The fantasy of fleeing is a very active expression of depression
The women I met after that told me that their husbands said exactly such things. “I still love you, but I need space. Or, “I’m not in love anymore. The men packed their bags and went. Suddenly. There was no run-up, there was no relationship crisis, there had been no warnings or serious go-even-sitting conversations. Without consulting, they left, leaving behind their wives and children.

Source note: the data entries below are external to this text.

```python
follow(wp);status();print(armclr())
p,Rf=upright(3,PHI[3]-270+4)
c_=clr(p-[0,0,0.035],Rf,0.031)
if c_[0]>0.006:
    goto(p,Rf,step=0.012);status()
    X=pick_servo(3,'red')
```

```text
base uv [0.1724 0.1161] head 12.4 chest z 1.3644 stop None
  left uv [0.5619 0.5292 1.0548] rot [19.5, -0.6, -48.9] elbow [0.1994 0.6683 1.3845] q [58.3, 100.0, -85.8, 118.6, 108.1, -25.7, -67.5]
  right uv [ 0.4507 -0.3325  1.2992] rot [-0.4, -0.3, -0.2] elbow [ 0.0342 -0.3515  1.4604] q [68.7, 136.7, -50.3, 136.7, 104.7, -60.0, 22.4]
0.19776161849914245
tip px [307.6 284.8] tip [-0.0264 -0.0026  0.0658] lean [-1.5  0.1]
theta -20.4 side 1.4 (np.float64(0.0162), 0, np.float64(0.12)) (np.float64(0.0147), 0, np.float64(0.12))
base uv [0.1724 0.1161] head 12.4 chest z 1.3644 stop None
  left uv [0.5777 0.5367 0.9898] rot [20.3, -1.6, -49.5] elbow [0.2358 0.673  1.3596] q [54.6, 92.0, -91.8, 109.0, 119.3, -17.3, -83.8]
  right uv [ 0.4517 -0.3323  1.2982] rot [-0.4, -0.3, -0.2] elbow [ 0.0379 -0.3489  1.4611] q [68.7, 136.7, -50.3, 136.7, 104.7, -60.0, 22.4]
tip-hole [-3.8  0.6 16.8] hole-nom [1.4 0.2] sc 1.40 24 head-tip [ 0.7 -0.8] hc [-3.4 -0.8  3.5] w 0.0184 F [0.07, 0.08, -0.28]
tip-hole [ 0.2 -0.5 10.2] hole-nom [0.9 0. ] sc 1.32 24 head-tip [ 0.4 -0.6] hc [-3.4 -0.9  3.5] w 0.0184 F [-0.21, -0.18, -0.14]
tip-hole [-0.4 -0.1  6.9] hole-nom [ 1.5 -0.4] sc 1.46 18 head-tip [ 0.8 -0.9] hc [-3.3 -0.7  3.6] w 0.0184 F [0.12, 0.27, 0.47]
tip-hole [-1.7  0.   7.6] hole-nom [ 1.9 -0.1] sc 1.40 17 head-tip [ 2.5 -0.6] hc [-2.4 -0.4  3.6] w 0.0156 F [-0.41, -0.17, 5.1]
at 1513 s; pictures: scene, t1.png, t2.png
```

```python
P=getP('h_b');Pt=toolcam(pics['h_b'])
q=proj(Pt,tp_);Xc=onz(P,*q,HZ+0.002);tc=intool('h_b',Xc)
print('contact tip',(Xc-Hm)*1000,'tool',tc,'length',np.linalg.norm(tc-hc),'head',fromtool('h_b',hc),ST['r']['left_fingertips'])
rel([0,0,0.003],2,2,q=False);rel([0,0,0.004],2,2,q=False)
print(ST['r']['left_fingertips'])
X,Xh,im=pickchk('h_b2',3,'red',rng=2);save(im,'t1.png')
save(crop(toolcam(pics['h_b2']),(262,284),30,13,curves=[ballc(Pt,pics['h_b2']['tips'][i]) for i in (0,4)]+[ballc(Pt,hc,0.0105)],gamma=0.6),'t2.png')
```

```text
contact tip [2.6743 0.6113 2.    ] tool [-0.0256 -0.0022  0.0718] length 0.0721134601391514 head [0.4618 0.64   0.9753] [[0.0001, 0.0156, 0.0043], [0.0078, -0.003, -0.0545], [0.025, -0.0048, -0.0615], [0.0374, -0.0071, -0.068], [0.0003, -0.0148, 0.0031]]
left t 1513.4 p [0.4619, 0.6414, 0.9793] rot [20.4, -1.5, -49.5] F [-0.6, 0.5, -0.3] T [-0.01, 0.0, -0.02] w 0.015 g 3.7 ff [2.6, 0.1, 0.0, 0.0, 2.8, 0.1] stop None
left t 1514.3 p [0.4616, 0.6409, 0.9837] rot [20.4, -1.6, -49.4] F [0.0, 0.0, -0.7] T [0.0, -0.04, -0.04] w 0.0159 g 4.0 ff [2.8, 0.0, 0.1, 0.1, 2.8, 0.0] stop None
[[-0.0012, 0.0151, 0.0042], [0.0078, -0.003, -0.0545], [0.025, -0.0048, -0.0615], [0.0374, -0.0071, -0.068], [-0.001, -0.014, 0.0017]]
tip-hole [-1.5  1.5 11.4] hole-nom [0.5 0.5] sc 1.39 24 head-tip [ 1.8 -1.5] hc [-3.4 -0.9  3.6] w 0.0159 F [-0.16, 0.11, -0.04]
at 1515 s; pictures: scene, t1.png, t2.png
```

According to John Folk-Williams, the desire to leave the partner you love is an underreported and unmentioned symptom of depression that mostly affects men. Depression involves passivity, the lack of self-esteem, the inability to focus, to do anything, explains the author of the book Surviving Depression Together. But the fantasy of fleeing, this uncontrollable urge to leave, is precisely a very active expression of depression, he argues.
Young chickie
My husband left a month after that rigorous summer night for an apartment on the outskirts of town. He needed space and I wanted to give it to him. I did not know Folk-Williams then, nor did I know the many other experiencers, psychologists and therapists I studied or talked to in the years that followed.
Friends and family who are as shocked as I am drop in the weeks and months after that that it must be midlife and he will be back in no time. Images shoot through my mind of men who dress like adolescents, with a fast car and a young chickie. But my husband has no fast car, dresses like he always did, and the young chickie he denies on high and low.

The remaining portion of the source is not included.